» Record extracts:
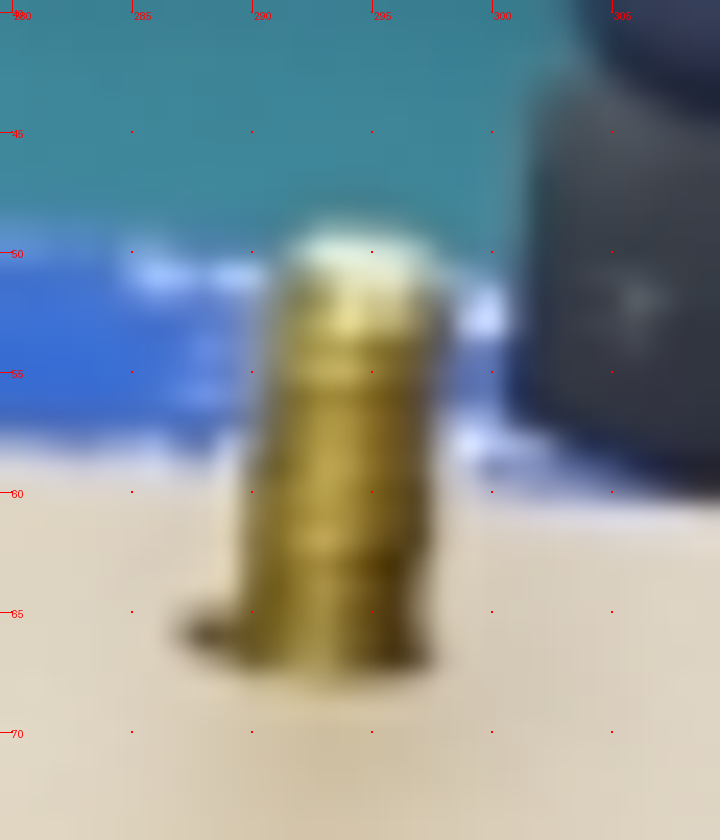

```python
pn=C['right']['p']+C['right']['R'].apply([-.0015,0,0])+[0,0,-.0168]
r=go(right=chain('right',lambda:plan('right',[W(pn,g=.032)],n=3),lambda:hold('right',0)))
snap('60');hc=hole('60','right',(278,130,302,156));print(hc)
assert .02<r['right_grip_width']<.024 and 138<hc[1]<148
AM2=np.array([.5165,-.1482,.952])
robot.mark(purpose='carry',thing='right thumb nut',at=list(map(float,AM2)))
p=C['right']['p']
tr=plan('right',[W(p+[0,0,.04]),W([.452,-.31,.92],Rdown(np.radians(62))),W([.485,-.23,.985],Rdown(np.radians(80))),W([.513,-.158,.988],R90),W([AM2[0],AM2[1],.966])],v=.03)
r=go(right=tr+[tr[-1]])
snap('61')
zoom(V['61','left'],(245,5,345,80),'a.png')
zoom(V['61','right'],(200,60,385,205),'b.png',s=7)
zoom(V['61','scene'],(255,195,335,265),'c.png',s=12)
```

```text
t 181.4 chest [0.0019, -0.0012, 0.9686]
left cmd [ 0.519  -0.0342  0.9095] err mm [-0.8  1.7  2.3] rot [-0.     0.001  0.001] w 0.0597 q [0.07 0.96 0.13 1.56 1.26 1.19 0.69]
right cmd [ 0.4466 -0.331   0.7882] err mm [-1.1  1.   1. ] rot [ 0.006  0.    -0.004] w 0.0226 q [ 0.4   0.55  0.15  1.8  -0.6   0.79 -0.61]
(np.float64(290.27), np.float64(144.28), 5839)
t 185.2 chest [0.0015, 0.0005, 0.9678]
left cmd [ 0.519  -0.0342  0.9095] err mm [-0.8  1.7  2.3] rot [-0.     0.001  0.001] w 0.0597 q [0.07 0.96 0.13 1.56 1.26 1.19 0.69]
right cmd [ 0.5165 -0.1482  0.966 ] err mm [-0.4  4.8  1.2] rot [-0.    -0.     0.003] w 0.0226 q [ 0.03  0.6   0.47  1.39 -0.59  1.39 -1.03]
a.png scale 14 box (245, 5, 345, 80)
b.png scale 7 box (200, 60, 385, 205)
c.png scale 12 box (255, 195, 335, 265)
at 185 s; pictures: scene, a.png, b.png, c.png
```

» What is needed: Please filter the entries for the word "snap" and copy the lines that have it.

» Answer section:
snap('60');hc=hole('60','right',(278,130,302,156));print(hc)
snap('61')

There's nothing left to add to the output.